SCO return to Romsey Abbey featuring Shostakovich's 11th symphony.
Romsey Abbey, Romsey
Saturday 22nd May 2027 - 7:30pm
Ticket Prices: TBC
The Programme

Shostakovich’s Symphony No. 11 is one of his most powerful and dramatic creations, a vast musical fresco that reflects both history and human struggle. Written in 1957, it commemorates the events of 1905, when peaceful demonstrators in St Petersburg were fired upon outside the Winter Palace in what became known as Bloody Sunday.
Rather than a traditional symphony, Shostakovich gives us a film-like narrative in sound. A sense of tense stillness opens the work, the cold square before the storm, with distant drumbeats and softly tolling bells evoking a frozen city holding its breath. Folksongs and revolutionary melodies thread through the movements, not as propaganda but as echoes of ordinary voices swept into extraordinary events.
When the inevitable violence erupts, the music surges with overwhelming force: furious brass, relentless percussion and a driving energy that captures both terror and defiance. Yet woven through the drama are moments of aching sadness, remembrance and quiet dignity, a tribute not only to those who fell in 1905, but to all who suffer under oppression and injustice.

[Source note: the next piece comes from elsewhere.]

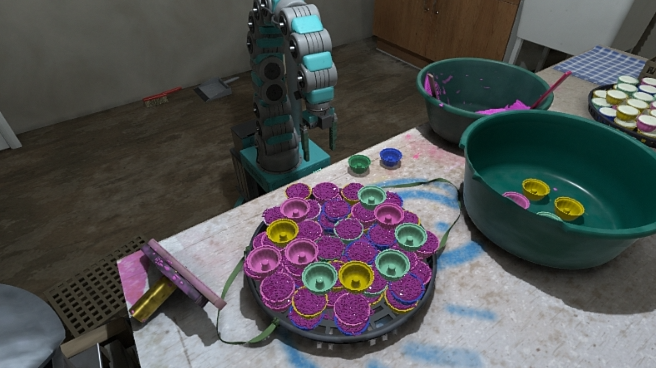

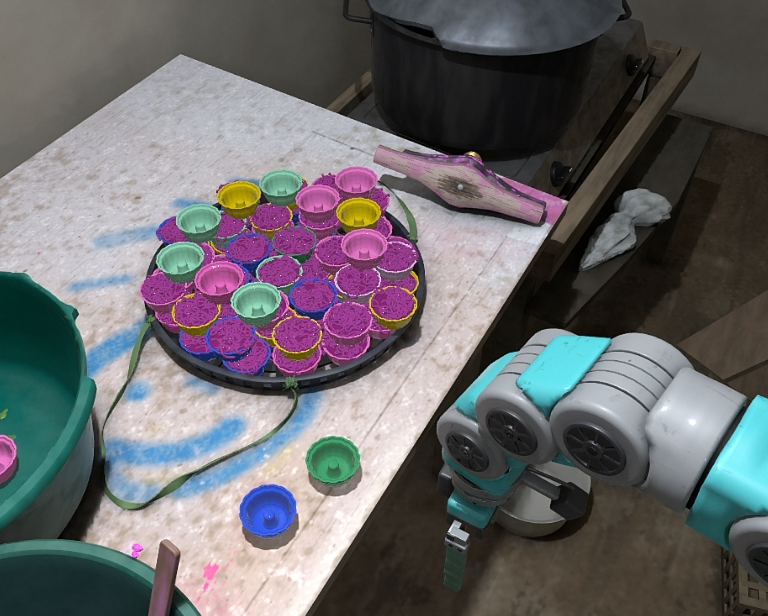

Though rooted in a specific moment in Russian history, Symphony No. 11 speaks far beyond its time. It is a work of conscience as much as artistry — solemn, deeply felt and profoundly human. In its final pages, bells ring again: not simply mourning the past, but reminding us of memory’s power, and of the enduring hope that even in darkness, voices of truth and courage will rise.